None of that makes Spot AI the better answer for an EHS program, and Voxel beats it outright in two places. Voxel publishes a detection accuracy figure and a 48-hour go-live, and Spot AI publishes neither, so on those numbers there is more to hold Voxel to than there is to hold Spot AI to. Its coaching workflow, with task assignments, follow-ups and executive-level reporting, is a deeper safety-management layer than Spot AI ships: Spot AI raises the detection and expects your own process to carry it from there. Spot AI also states camera compatibility by protocol rather than publishing a coverage rate. A constraint list earns its keep by lining each platform's shape up against your starting point.
A live pilot on your plant cameras answers in a week what a spec sheet cannot.
Customer-reported outcomes from named Spot AI customers.
Staccato runs context-aware protective equipment rules by zone and person type across an 800-acre campus, supporting its ISO certification work.
Silver Bay Seafoods reported protective equipment compliance and safety standards up 10 to 15% across 22 locations and up to 800 seasonal employees.
Unique Industries covers more than a million square feet with a three-person safety team, catching near misses and falls on the cameras already installed.
"We chose Spot AI knowing our surveillance system could become an extension of our safety team. We now have someone on that team whose job is to study the video and flag cases for review."

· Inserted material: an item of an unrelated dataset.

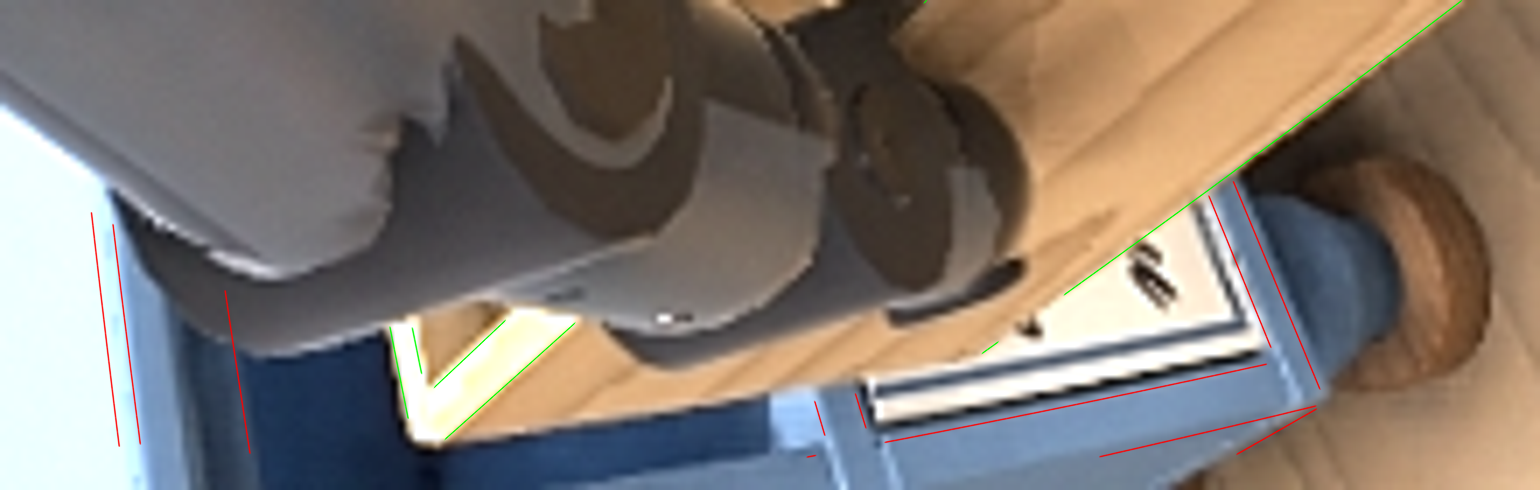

Five, all documented. Nothing happens on the floor at the moment of an event, because the published output is an alert feeding task assignments, follow-ups and coaching. The published scope is safety and operations rather than security. The outcomes depend on somebody running the workflow every week at every site. The conditions behind the over 95% of existing IP cameras figure are not published, and no analog route appears. And the accuracy figure, the customer percentages and the retention and export terms all lack the detail an evaluation needs.
Yes, and the claim is one of the strongest in this category: Voxel states it works with over 95% of existing IP cameras and that a site is live within 48 hours of installation using its existing camera infrastructure. The constraint is the remainder rather than the rate. No resolution, frame rate, codec or mounting condition is published, so the cameras that fall outside cannot be identified in advance, and the figure is stated about IP cameras with no analog route named.

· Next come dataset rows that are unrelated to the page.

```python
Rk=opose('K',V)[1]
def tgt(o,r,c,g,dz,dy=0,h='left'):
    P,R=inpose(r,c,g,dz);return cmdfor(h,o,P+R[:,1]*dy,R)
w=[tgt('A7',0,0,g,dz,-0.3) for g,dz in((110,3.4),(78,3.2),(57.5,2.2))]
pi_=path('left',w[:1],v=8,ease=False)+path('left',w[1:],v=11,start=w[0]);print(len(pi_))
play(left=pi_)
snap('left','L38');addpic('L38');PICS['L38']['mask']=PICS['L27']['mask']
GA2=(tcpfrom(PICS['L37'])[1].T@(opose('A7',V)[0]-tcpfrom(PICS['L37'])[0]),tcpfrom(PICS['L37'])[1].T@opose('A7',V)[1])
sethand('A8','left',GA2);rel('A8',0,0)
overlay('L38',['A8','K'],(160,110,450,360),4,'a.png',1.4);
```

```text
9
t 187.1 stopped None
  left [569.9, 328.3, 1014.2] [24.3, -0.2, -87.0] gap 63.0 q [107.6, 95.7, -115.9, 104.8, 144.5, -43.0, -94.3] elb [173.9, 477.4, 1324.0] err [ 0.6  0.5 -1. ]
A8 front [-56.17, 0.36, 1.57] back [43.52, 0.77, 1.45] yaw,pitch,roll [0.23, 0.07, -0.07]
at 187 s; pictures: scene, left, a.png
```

Not in the published set. Ergonomics, material handling, vehicle interactions, protective equipment compliance, pedestrian zone violations and near-miss detection are what the pages name, and intrusion after hours, loss, tailgating and evidence packs for an investigation do not appear anywhere. That is focus rather than a shortcoming, and it is a scope question to settle with whoever is funding the cameras before a rollout rather than after.
It is published without the context needed to test it: no baseline, no sample, no observation window and no statement of which detections it covers, so it cannot be compared with another vendor's number or used as an acceptance threshold. The same applies to the customer percentages, one of which is explicitly a first-30-days figure. Treat all of them as evidence the program works somewhere, and agree in writing what accuracy means for your pilot before it starts.
It depends on whether the cameras also have to cover security and whether the response has to happen on site. For a coaching-led EHS program with a team to run it, Voxel publishes more named customer evidence than almost anything else here. For an estate that needs safety, operations and security on the same feeds with an automated response, a platform such as Spot AI fits: 15+ pre-trained Video AI Agents on any ONVIF or RTSP camera plus legacy analog through the Intelligent Video Recorder, with talk down, strobes and horns on standard speakers.